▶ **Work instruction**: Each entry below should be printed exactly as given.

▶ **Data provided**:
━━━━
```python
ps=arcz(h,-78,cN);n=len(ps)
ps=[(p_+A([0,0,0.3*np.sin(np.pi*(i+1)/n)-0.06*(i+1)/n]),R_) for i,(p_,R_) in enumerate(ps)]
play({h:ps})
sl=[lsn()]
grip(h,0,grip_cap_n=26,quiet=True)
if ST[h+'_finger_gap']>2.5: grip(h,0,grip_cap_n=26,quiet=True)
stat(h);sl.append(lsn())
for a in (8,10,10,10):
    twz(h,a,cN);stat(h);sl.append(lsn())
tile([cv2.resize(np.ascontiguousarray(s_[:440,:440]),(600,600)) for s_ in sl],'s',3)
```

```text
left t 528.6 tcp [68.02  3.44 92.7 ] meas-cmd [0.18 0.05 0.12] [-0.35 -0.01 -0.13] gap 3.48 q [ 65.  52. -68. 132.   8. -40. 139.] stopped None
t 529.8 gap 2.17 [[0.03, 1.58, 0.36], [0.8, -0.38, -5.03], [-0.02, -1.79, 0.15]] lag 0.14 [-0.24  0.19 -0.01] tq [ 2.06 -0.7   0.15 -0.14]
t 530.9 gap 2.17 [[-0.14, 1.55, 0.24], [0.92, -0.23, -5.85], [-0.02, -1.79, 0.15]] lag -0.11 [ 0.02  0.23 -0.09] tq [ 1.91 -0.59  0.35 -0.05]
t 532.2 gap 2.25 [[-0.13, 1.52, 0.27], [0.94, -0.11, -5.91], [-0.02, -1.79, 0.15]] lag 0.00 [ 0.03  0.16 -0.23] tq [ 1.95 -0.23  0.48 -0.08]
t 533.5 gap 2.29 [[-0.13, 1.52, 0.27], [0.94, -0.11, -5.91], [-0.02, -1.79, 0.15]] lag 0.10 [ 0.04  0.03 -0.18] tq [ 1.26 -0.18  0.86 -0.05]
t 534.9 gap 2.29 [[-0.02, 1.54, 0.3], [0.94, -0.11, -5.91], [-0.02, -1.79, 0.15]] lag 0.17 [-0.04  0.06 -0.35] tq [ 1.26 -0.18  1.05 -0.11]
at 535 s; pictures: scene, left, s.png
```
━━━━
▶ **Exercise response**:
```python
ps=arcz(h,-78,cN);n=len(ps)
ps=[(p_+A([0,0,0.3*np.sin(np.pi*(i+1)/n)-0.06*(i+1)/n]),R_) for i,(p_,R_) in enumerate(ps)]
play({h:ps})
sl=[lsn()]
grip(h,0,grip_cap_n=26,quiet=True)
if ST[h+'_finger_gap']>2.5: grip(h,0,grip_cap_n=26,quiet=True)
stat(h);sl.append(lsn())
for a in (8,10,10,10):
    twz(h,a,cN);stat(h);sl.append(lsn())
tile([cv2.resize(np.ascontiguousarray(s_[:440,:440]),(600,600)) for s_ in sl],'s',3)
```

```text
left t 528.6 tcp [68.02  3.44 92.7 ] meas-cmd [0.18 0.05 0.12] [-0.35 -0.01 -0.13] gap 3.48 q [ 65.  52. -68. 132.   8. -40. 139.] stopped None
t 529.8 gap 2.17 [[0.03, 1.58, 0.36], [0.8, -0.38, -5.03], [-0.02, -1.79, 0.15]] lag 0.14 [-0.24  0.19 -0.01] tq [ 2.06 -0.7   0.15 -0.14]
t 530.9 gap 2.17 [[-0.14, 1.55, 0.24], [0.92, -0.23, -5.85], [-0.02, -1.79, 0.15]] lag -0.11 [ 0.02  0.23 -0.09] tq [ 1.91 -0.59  0.35 -0.05]
t 532.2 gap 2.25 [[-0.13, 1.52, 0.27], [0.94, -0.11, -5.91], [-0.02, -1.79, 0.15]] lag 0.00 [ 0.03  0.16 -0.23] tq [ 1.95 -0.23  0.48 -0.08]
t 533.5 gap 2.29 [[-0.13, 1.52, 0.27], [0.94, -0.11, -5.91], [-0.02, -1.79, 0.15]] lag 0.10 [ 0.04  0.03 -0.18] tq [ 1.26 -0.18  0.86 -0.05]
t 534.9 gap 2.29 [[-0.02, 1.54, 0.3], [0.94, -0.11, -5.91], [-0.02, -1.79, 0.15]] lag 0.17 [-0.04  0.06 -0.35] tq [ 1.26 -0.18  1.05 -0.11]
at 535 s; pictures: scene, left, s.png
```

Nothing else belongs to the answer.